I am not okay with chopping pig or cow tails off, or clipping chicken beaks without anesthesia. I am not okay with chickens being ground up alive– though of course the industry calls it maceration, thinking we’re too stupid to understand what that means. What it means is that living male baby chicks are sent down a conveyer belt until the end when they are chopped into thousands of pieces, or put to death in gas chambers. (Don’t believe me? Here’s a video, which I recommend against watching if you want to continue to go on eating eggs or chickens, or raising chickens in your backyard since this “need” only supports this cruel industry practice.)  Every hour, 30,000 freshly hatched male chicks suffer unimaginably cruel deaths due to the lack of protections and regulations around the methods of slaughter for poultry in the United States. I am not okay with caging pigs in gestation crates that don’t even allow them to turn around, separating Mamas from their babies. I am not okay with weak or slow growing piglets being held by their back legs and slammed into the floor or wall to kill them, a practice with an actual name—called ‘thumping.’ If I was walking down the road and saw someone cutting off a dog’s tail, or whacking a cat against a brick wall, wouldn’t I stop and rebel against such behavior? But why then do I allow, and support with my dollars these horrific practices every single day to thousands of animals behind the closed doors of a slaughter house or dairy farm, or in the nets of ships in lakes and oceans? 

Horrified by the treatment of animals just so I can eat beef, chicken, pork and fish, and “enjoy” a 15 minute meal, I became vegetarian a little more than a year ago.

Jane Goodall says, “Meat symbolizes fear, pain and death, so I stopped eating it.”

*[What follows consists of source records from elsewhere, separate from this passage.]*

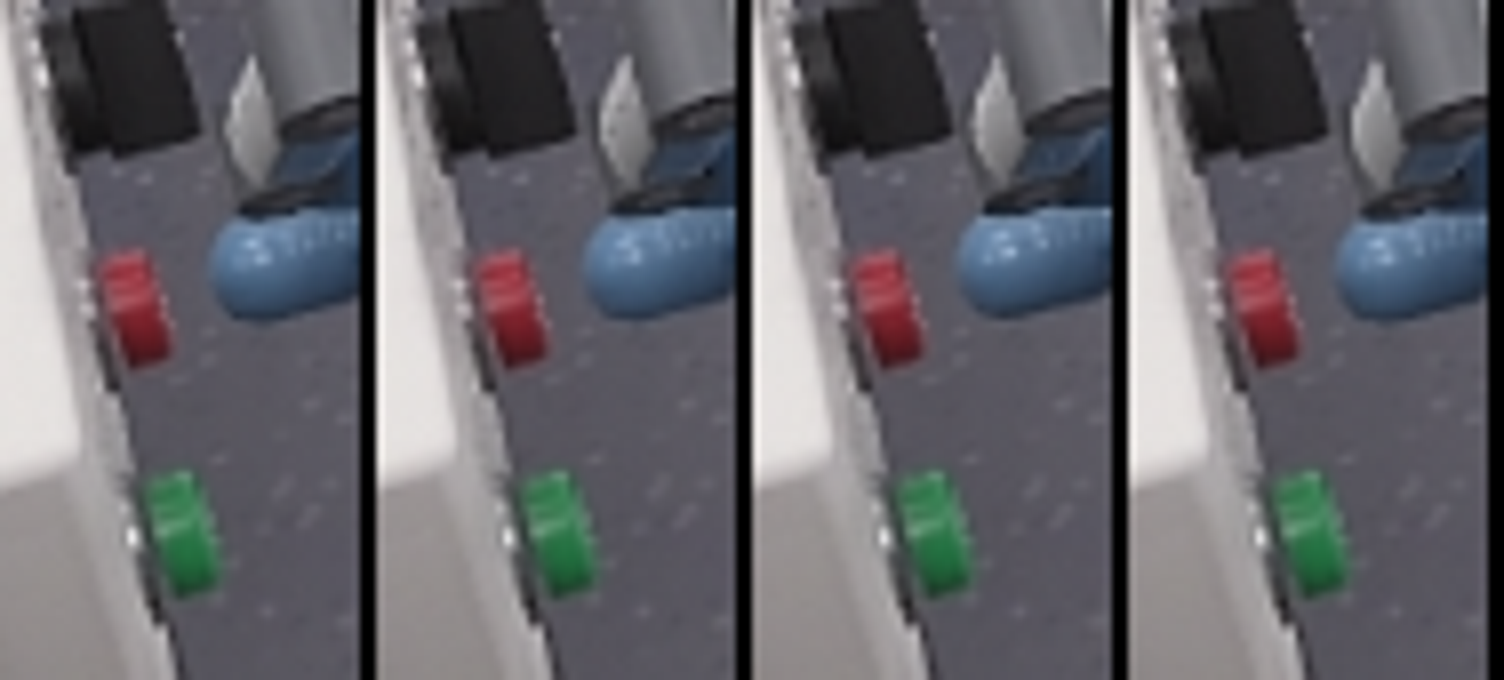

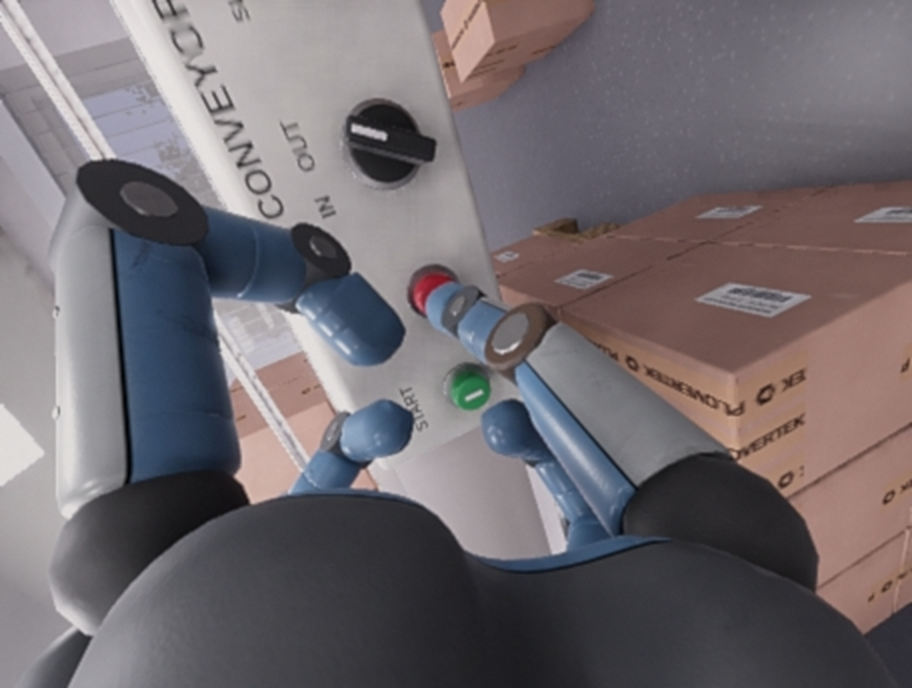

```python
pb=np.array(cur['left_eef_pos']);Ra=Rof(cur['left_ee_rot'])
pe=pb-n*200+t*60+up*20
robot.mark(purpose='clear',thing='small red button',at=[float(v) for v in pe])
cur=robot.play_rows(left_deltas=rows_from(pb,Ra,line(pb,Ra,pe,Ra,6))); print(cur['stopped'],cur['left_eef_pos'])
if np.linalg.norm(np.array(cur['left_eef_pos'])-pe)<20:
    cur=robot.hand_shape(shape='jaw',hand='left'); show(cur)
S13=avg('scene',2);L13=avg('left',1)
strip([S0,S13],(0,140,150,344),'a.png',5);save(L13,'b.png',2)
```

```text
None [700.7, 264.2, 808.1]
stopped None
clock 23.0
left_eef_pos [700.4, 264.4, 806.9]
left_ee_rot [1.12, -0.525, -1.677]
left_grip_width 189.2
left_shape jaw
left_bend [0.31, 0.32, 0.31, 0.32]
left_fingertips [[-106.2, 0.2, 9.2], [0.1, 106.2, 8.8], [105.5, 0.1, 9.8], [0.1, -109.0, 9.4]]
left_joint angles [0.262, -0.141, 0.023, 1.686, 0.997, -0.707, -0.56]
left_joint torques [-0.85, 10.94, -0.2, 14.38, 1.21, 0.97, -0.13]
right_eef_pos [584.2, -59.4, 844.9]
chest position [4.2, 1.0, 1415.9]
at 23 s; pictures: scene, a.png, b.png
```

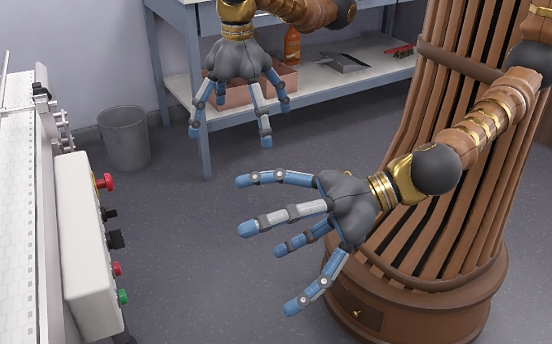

I did too, happy with my decision, feeling joyful that I had stepped out of the cycle of death that is totally accepted when I buy and eat meat.  My body is no longer a tomb for tortured animals.

When asked if I was going to take it one step further and become vegan, I said emphatically, “No way! I could never give up cheese or ice cream!” I thought that it was enough to stop consuming beef, pork, chicken, fish and other animals, and that I didn’t need to take the extra step and also give up those products that come from animals. I believed that since the animal’s death isn’t required to get those products, that it was fine to consume them. I admit being baffled as to why anyone would stop eating products that didn’t require death of the animal.

 Obviously I hadn’t ever bothered to investigate how the dairy industry works, a fact I am deeply ashamed of now.

 

I’ve since learned about the cruelty involved in the dairy industry and changed my tune. Ice cream and cheese is suddenly not so appealing now that I understand the cruelty behind it, what it represents. I can’t imagine a worse fate than being a dairy cow–it is nothing short of modern-day slavery, a practice so horrific it seems like a horror movie, except it’s happening everyday, behind closed doors. 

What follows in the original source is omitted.